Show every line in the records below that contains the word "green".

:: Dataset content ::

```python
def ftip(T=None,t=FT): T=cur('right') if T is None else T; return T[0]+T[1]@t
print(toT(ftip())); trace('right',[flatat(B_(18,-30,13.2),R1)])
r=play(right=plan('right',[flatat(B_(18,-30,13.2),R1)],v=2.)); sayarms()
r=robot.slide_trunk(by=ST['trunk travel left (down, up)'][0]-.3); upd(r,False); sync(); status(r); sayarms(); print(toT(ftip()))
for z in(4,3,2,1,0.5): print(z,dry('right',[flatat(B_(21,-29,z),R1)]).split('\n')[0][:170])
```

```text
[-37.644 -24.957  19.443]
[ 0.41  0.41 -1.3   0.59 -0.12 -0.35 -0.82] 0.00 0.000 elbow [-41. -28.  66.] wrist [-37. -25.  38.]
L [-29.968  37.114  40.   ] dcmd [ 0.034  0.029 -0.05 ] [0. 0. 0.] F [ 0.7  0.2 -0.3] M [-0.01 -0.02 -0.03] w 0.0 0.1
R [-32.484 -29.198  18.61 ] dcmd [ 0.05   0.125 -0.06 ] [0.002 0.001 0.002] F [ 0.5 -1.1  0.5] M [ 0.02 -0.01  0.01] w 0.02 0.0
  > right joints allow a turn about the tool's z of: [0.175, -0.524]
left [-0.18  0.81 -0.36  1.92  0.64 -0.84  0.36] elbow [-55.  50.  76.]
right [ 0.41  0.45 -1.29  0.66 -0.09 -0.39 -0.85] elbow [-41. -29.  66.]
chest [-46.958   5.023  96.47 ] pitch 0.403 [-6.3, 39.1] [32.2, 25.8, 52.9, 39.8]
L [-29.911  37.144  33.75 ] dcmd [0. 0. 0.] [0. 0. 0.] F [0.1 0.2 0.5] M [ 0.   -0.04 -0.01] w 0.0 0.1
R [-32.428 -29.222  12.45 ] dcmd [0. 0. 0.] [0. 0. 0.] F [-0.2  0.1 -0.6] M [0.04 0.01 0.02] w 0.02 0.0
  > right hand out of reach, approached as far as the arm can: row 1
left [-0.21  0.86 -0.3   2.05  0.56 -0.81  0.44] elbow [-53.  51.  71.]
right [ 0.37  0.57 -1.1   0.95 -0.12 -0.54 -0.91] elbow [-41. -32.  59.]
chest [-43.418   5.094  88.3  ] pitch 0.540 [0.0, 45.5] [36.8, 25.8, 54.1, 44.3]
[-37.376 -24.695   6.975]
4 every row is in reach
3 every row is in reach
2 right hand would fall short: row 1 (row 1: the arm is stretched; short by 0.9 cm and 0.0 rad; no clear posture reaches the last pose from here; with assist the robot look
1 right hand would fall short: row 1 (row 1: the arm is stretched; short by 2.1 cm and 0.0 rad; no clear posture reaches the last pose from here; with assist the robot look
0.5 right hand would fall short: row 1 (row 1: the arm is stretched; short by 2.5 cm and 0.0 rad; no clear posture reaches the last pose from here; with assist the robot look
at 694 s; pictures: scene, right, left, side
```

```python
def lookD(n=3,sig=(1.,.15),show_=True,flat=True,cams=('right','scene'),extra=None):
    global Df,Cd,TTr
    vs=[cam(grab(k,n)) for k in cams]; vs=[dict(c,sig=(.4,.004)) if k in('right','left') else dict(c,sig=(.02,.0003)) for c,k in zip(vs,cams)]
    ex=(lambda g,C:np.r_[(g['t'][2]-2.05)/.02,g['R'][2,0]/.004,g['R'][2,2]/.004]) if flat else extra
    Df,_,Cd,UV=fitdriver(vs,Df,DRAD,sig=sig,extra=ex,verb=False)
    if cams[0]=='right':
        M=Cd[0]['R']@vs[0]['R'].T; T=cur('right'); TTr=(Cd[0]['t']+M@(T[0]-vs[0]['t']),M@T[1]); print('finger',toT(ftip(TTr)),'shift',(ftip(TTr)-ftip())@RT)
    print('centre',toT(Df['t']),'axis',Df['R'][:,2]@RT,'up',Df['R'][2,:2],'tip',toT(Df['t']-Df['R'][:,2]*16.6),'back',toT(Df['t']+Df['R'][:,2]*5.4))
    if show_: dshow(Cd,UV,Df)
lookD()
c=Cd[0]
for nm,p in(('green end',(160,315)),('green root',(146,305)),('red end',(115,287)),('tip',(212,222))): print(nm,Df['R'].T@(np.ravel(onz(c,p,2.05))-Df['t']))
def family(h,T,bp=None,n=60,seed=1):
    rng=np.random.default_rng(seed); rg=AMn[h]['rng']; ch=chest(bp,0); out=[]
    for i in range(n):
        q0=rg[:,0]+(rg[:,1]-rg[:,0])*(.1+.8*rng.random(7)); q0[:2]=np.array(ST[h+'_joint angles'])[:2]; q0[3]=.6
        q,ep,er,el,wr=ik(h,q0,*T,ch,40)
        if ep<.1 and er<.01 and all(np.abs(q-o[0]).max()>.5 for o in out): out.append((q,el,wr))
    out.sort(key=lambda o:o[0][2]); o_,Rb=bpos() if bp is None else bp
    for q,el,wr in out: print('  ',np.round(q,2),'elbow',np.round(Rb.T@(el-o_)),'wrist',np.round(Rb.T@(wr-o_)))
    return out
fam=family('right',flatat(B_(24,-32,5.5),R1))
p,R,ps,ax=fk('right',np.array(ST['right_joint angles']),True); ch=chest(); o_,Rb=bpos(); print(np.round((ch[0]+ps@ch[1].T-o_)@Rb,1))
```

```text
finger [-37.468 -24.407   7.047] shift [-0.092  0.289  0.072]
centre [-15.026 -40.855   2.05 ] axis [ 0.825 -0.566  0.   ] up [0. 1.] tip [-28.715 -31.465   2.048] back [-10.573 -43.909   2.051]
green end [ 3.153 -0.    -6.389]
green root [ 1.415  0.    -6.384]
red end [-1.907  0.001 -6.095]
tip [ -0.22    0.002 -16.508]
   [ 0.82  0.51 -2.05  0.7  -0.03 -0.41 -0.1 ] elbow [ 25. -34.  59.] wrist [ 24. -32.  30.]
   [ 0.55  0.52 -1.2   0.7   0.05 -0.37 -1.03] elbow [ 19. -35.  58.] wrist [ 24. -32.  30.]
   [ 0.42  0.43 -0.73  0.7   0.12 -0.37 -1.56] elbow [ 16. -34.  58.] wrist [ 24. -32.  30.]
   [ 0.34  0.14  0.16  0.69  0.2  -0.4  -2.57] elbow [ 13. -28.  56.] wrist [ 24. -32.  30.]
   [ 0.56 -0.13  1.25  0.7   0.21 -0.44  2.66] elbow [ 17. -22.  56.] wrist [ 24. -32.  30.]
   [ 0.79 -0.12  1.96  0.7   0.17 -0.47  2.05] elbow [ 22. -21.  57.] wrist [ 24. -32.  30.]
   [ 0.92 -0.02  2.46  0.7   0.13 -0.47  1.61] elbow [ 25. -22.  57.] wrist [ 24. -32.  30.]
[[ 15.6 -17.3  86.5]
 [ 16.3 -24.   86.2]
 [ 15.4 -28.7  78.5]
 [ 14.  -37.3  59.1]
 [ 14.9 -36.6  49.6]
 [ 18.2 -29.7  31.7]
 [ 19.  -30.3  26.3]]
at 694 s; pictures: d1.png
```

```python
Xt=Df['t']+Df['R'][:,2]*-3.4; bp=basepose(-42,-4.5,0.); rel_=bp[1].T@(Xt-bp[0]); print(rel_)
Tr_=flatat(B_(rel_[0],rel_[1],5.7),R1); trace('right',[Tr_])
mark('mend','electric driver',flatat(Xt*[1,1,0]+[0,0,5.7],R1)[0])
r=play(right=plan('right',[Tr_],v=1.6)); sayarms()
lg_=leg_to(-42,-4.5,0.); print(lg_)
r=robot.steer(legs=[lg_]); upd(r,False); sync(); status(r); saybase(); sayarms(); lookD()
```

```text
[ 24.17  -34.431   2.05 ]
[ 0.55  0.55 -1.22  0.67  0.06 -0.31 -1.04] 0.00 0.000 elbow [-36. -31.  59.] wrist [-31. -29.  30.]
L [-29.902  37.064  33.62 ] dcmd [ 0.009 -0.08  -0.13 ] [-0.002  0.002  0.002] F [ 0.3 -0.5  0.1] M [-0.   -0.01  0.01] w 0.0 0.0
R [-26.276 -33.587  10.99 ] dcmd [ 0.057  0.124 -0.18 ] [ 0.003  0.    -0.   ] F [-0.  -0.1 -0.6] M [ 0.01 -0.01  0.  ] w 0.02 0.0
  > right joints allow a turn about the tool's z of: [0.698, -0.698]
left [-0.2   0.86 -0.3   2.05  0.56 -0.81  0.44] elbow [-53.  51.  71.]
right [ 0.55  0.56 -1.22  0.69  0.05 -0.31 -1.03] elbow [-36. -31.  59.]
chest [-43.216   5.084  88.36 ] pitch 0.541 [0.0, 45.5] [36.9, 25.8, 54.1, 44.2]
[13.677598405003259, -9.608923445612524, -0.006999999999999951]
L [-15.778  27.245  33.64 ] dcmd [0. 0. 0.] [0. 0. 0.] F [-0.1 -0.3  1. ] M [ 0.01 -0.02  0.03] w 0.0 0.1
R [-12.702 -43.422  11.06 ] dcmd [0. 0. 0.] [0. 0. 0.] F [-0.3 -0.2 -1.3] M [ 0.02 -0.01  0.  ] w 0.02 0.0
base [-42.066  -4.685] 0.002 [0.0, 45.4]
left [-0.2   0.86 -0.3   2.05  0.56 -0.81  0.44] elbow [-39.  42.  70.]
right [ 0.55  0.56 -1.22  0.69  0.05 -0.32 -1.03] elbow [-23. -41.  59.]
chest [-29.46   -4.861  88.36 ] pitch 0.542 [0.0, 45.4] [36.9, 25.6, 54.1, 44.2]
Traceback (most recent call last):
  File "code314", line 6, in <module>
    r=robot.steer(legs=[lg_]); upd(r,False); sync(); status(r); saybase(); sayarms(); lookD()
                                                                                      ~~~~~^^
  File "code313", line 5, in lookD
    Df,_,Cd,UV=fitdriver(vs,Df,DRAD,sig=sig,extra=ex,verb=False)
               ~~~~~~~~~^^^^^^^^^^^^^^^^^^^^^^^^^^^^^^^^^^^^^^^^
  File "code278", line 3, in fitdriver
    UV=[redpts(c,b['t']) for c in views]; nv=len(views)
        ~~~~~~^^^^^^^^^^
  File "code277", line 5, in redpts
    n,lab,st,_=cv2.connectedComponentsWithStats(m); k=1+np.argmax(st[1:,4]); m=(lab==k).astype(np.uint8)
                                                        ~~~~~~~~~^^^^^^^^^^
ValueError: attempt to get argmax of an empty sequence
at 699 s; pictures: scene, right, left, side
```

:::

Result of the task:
for nm,p in(('green end',(160,315)),('green root',(146,305)),('red end',(115,287)),('tip',(212,222))): print(nm,Df['R'].T@(np.ravel(onz(c,p,2.05))-Df['t']))
green end [ 3.153 -0.    -6.389]
green root [ 1.415  0.    -6.384]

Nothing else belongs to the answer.